Is it any wonder that all of the warnings about sexual temptation in Proverbs are directed at men? While women are not immune from the pressures of sexual temptation, I find it remarkable that there are a host of examples of men falling into this sin throughout the Scriptures (Judah sleeping with his daughter-in-law thinking she was a prostitute, David and Bathsheba, Samson and Delilah, or Amnon raping Tamar)—not to mention the examples of women trying to seduce men (such as Potiphar’s wife luring Joseph to her sofa), but there are no examples of women being seduced by men.

How to say “not tonight” without crushing his ego

Oil and vinegar

In a way, the blending of our romantic differences is similar to making a good salad dressing. Oil and vinegar are about as dissimilar as condiments get. The only thing they have in common is that they are liquids. Oil is smooth; vinegar is sharp. Oil is thick; vinegar is thin. Left alone in the same bottle, the two will always migrate to opposite ends and remain there forever—unless shaken.

Interestingly even after the bottle has been shaken, the two retain their unique identities. And yet they complement each other in a perfect unity; together, they serve as a zesty finish to an otherwise bland mix of lettuces. And so it is in marriage. No matter how many times a husband and a wife come together, they always remain unique. He will always think like a man; she, like a woman.

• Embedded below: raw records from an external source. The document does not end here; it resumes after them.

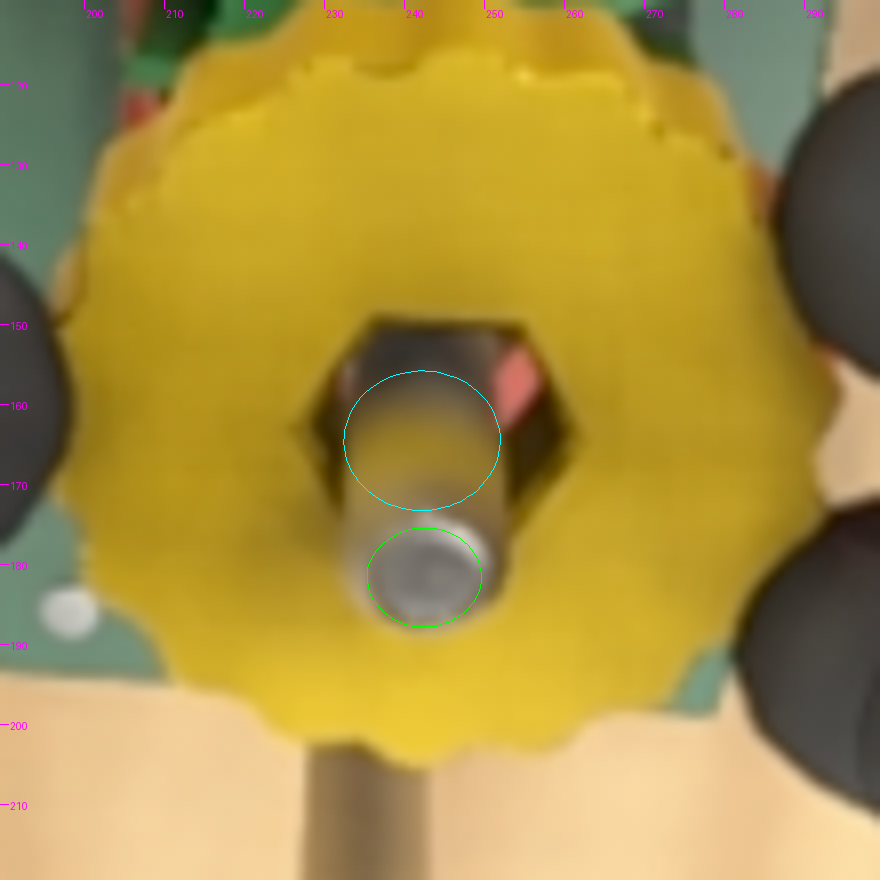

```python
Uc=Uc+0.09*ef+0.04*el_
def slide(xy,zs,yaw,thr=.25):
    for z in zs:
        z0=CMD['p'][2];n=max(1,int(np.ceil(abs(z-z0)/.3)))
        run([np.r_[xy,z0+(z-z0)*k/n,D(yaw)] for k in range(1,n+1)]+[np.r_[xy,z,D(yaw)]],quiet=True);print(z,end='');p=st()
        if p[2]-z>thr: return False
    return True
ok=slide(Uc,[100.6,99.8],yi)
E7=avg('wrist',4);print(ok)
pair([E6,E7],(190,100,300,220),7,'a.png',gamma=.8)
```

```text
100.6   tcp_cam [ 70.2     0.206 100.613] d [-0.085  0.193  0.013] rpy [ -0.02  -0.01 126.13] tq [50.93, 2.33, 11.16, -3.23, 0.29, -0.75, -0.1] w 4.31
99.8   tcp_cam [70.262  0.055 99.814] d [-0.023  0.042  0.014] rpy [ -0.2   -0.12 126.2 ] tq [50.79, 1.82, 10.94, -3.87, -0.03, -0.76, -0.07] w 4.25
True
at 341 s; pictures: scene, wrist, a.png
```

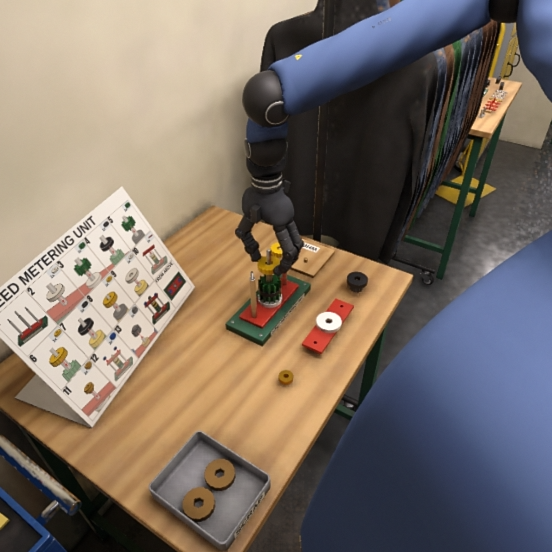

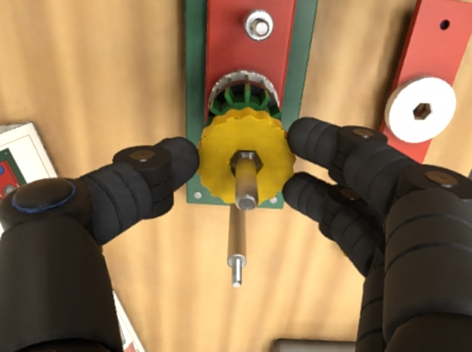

While their innate design will not change, they can better understand each other and move to love each other with compassion, knowing that, in so doing, they give each other life.

I’ve had women ask me, “Could God possibly design such a gigantic flaw?” Could He really not know the implications for His children? Hardly. God’s design isn’t a mistake. God is in control. He fashioned us together as husband and wife the way we are wired, with our unique backgrounds, for a specific purpose.

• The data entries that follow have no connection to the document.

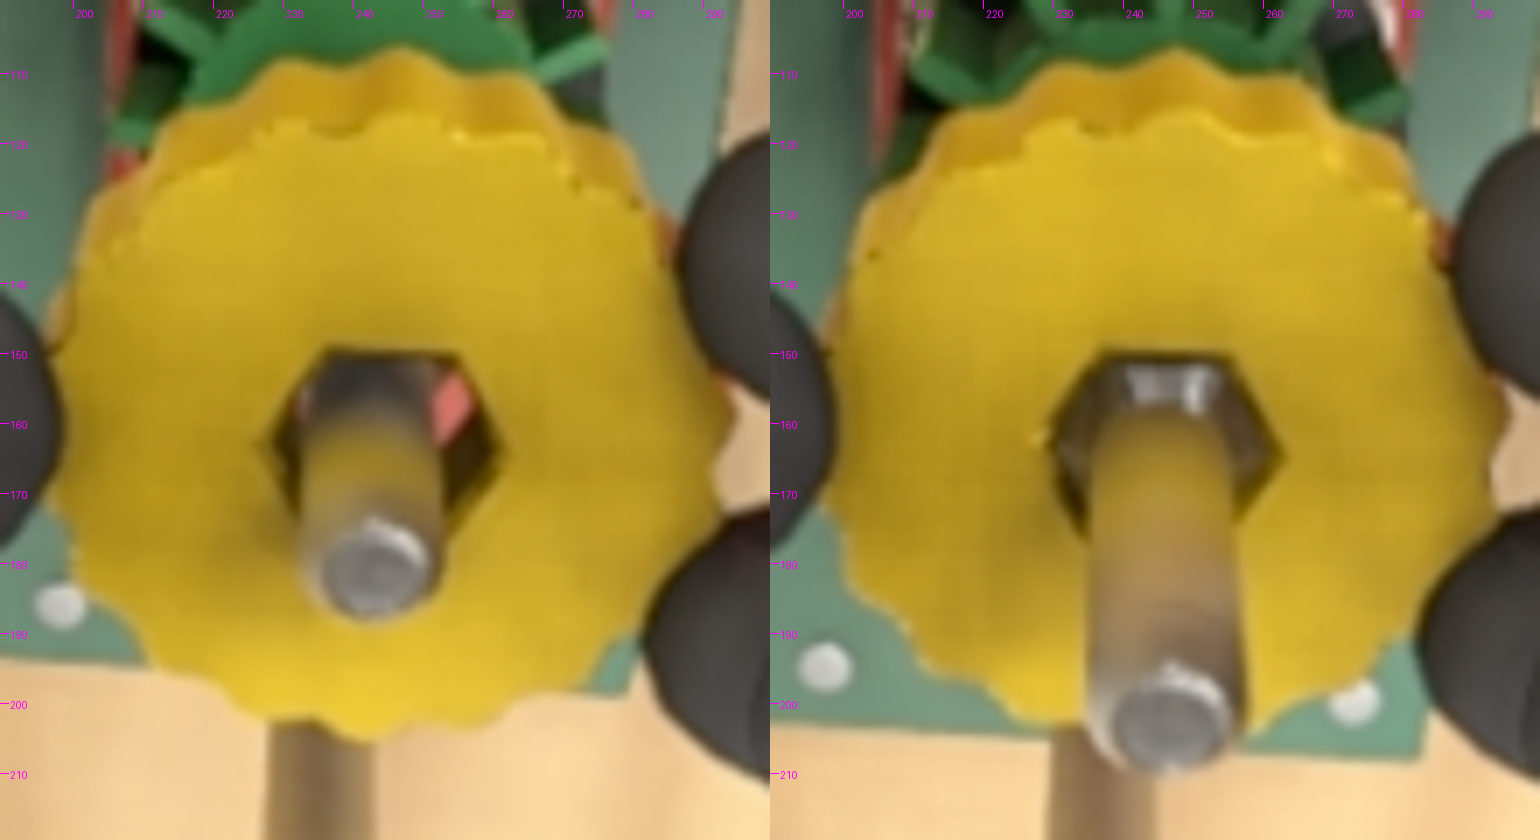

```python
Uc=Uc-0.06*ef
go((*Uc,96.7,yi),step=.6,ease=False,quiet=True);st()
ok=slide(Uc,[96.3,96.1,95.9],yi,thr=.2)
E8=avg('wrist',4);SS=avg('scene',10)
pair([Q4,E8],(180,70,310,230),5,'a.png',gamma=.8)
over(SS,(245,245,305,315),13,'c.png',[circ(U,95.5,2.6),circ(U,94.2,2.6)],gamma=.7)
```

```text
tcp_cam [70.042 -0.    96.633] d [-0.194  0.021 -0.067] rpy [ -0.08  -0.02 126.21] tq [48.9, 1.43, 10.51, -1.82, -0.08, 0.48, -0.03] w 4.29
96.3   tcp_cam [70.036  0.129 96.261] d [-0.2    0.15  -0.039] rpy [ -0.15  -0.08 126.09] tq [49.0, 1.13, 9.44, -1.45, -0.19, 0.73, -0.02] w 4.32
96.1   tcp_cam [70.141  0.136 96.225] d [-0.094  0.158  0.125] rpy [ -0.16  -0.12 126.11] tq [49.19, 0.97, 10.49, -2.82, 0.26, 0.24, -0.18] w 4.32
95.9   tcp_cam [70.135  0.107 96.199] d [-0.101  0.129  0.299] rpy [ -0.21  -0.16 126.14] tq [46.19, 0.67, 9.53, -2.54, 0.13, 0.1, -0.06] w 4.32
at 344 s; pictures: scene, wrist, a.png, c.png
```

And He has done the same for you.

Grateful for God’s design

I turned a corner in our relationship when I chose to begin thanking God for His design of my husband and me. As a result, I started to see how important it was for my husband to need me, and I began to appreciate his greater sexual drive. Our coming together sexually was a key part of what has kept our relationship a marriage—not merely friendship, a roommate living arrangement. Sexual intimacy with my husband gives both of us the comfort of being known and accepted on a deep level that is unlike other human relationship.

Thanking God is a decision I choose to make. From there, I choose to love my husband even if I don’t have strong feelings. Love, ultimately, is a commitment to seek the best of the one loved. I can choose to exercise my power as a passionate, nurturing, fully alive woman, or I can withhold and withdraw.

You face the same decision to love your man today.

Your husband will never be the man God created him to be if you don’t validate his maleness and understand and satisfy his need for sexual intimacy. You are God’s primary instrument of love and affirmation if he is to become God’s man. You have the power to make him or break him, because men are not born, they are made.